With a whopping 40g of muscle-ripping protein, you can enjoy this delicious dish with whatever vegetables you have lying around in the refrigerator, which is also a great way to help reduce food waste.
Nutrition (per serving)
Calories: 331; total fat: 15g; saturated fat: 4g; protein: 40g; carbohydrates: 9g; sugar: 3g; fiber: 2g; cholesterol: 118mg; sodium: 229mg
Recipe and photo by Ann Dunaway Teh and Lesley Baradel founders of My Menu Pal.
Makes 4 servings
- 1 Tbsp extra-virgin olive oil
- 6-8 chicken drumsticks
- 1/2 onion, sliced
- 1/2 red pepper, sliced
- 1/2 yellow peppers, sliced
- 1 lemon, cut into quarters
- 1/2 cup low sodium chicken broth
- 1 small bay leaf
- 1/2 tsp ground black pepper
How to make it
Preheat oven to 400°.
Heat oil in an oven-safe frying pan or Dutch oven over medium-high heat. Add the drumsticks, and cook for a few minutes on all sides, until the skin starts to brown a little.
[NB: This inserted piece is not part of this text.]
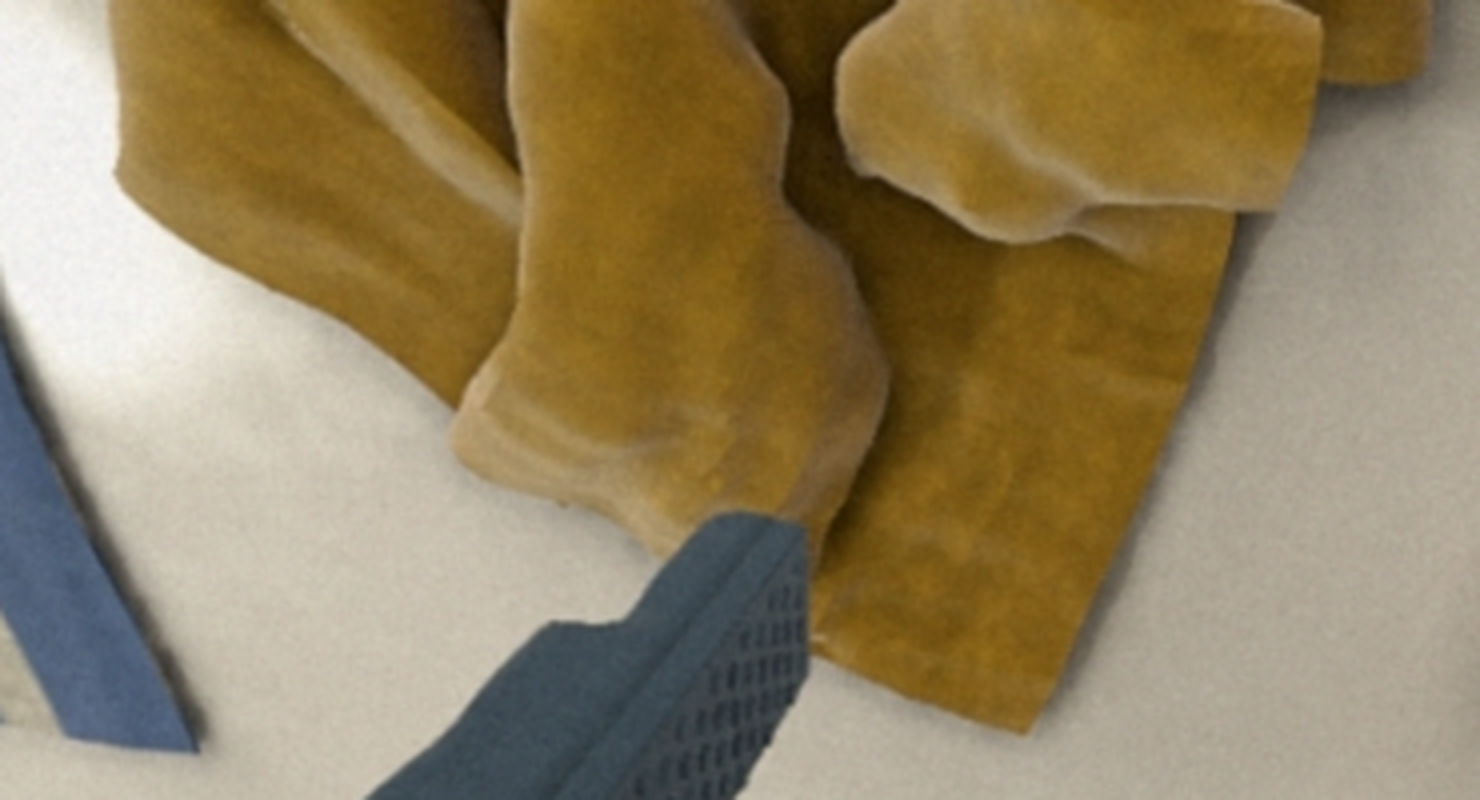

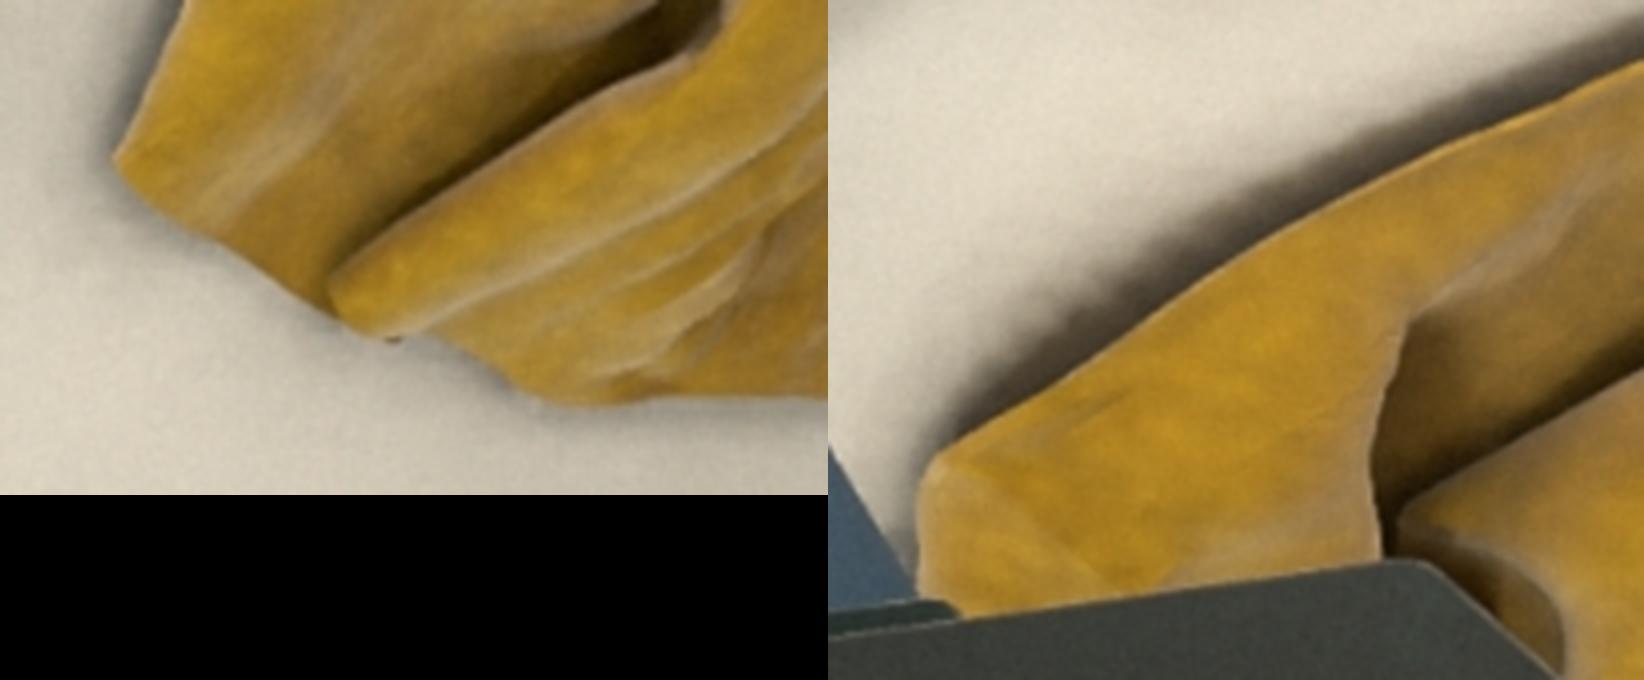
Add the rest of the ingredients to the pan, and stir gently to combine. Put pan in the oven and cook for 20 minutes.
Flip drumsticks over and bake for an additional 10 to 15 minutes—or until the chicken skin is golden, and the chicken is cooked through and reaches 165°. The stock should have reduced to a lemony sauce.